In September 2019, the LRC took on the Department for Education in the Makhanda High Court in order to defend the right to education of undocumented learners.
In South Africa, the funding for “no-fee” schools used to be determined by a survey at the beginning of each school year which, among other things, required schools to self-report the number of learners at their institution onto a central database.
Unfortunately, some schools inflated their numbers with “ghost learners”, resulting in serious misallocation of funds. The risk of fraud, coupled with the Department of Home Affairs’ desire to curb illegal immigration, formed the backdrop to the Department of Education’s decision to publish a circular in 2016 which stated that it would only provide funding for learners who were uploaded onto the central database with the required documentation (i.e. birth certificate, ID number or passport).
The policy potentially affected millions of learners, both national and non-national. While it is a common misconception that a lack of documentation is an irregular migration issue, the bureaucratic barriers to birth registration within South Africa mean that an estimated 5% of its population is unregistered. Indeed, around 83% of undocumented learners currently attending school in South Africa are South African.
For Phakamisa High School, whose governing body was represented by the LRC, the policy change meant that over 10% of its students no longer received funding, resulting in shortages which affected all students. Phakamisa decided not to admit any more undocumented students. Other schools took the more drastic measure of expelling current undocumented learners if they could not provide the required documents.
After several unsuccessful attempts to persuade the Department for Education to alter its stance on funding, the LRC made an application to review and set aside the policy. They argued that the withdrawal of funding constituted an infringement of the learners’ right to a basic education, as well as their rights to equality and dignity under sections 9 and 10 respectively.
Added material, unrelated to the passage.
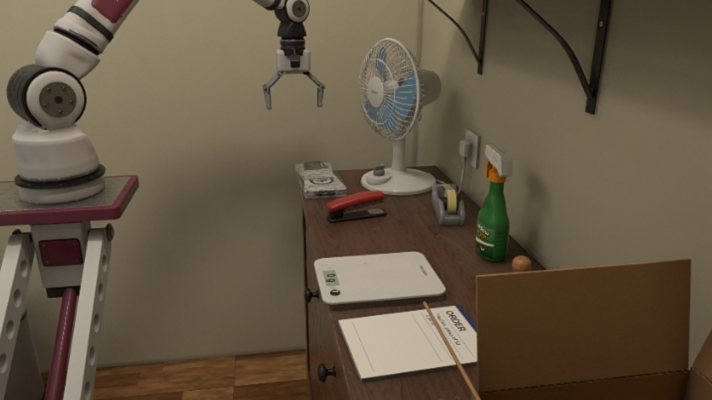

Following months of delay, the Centre for Child Law (CCL), who was also represented by the LRC, made an urgent application at the end of 2018 to reinstate 37 children who had been out of school pending the challenge.
The Department defended its policy on the basis that it was intended to curb activities like human trafficking and child abduction and prostitution. Regarding undocumented non-national learners, it was argued that these children are not bearers of the unqualified right to a basic education and, in any case, the Immigration Act renders it an offence to provide schooling to an “illegal foreigner”.
In January 2019, the Makhanda High Court dismissed the urgent application but, following the threat of appeal, the Department placed the 37 children into school and proceeded to revise its policy on funding and admissions of undocumented learners. In the High Court Challenge on Wednesday, the LRC sought to crystallise this shift with a court order, which would compel the Department to fund undocumented learners in the school system nationwide. The rest of the High Court case revolved around the human rights compliance of the revised admissions policy.
It was a thrilling experience to listen to the advocates eloquently defend their clients’ right to a basic education drawing on international rights instruments, constitutional provisions and a wide range of case law, both domestic and foreign. Perhaps the most powerful moment, however, was when a number of the learners entered the courtroom with their parents to watch the case unfold. Throughout the various legal arguments made during the hearing, their presence served as a reminder of the real lives and futures which have been placed at risk since 2016.
If the Court finds a violation of section 29 regarding the revised admissions policy, the impact will affect undocumented learners across the country, who will be able to go to school by virtue of their fundamental rights, rather than the fortune of their birth registration. The judgment could also contribute significantly to international and comparative jurisprudence seeking to more clearly define the contours of the right to a basic education.
The judgment was reserved and is likely to be published within the next three months.
Abbey is an Oxford Human Rights Hub/Rhodes University Travelling Fellow and will be blogging about her experiences at the Legal Resources Centre (LRC) and the Rhodes University Law Faculty for the next five months.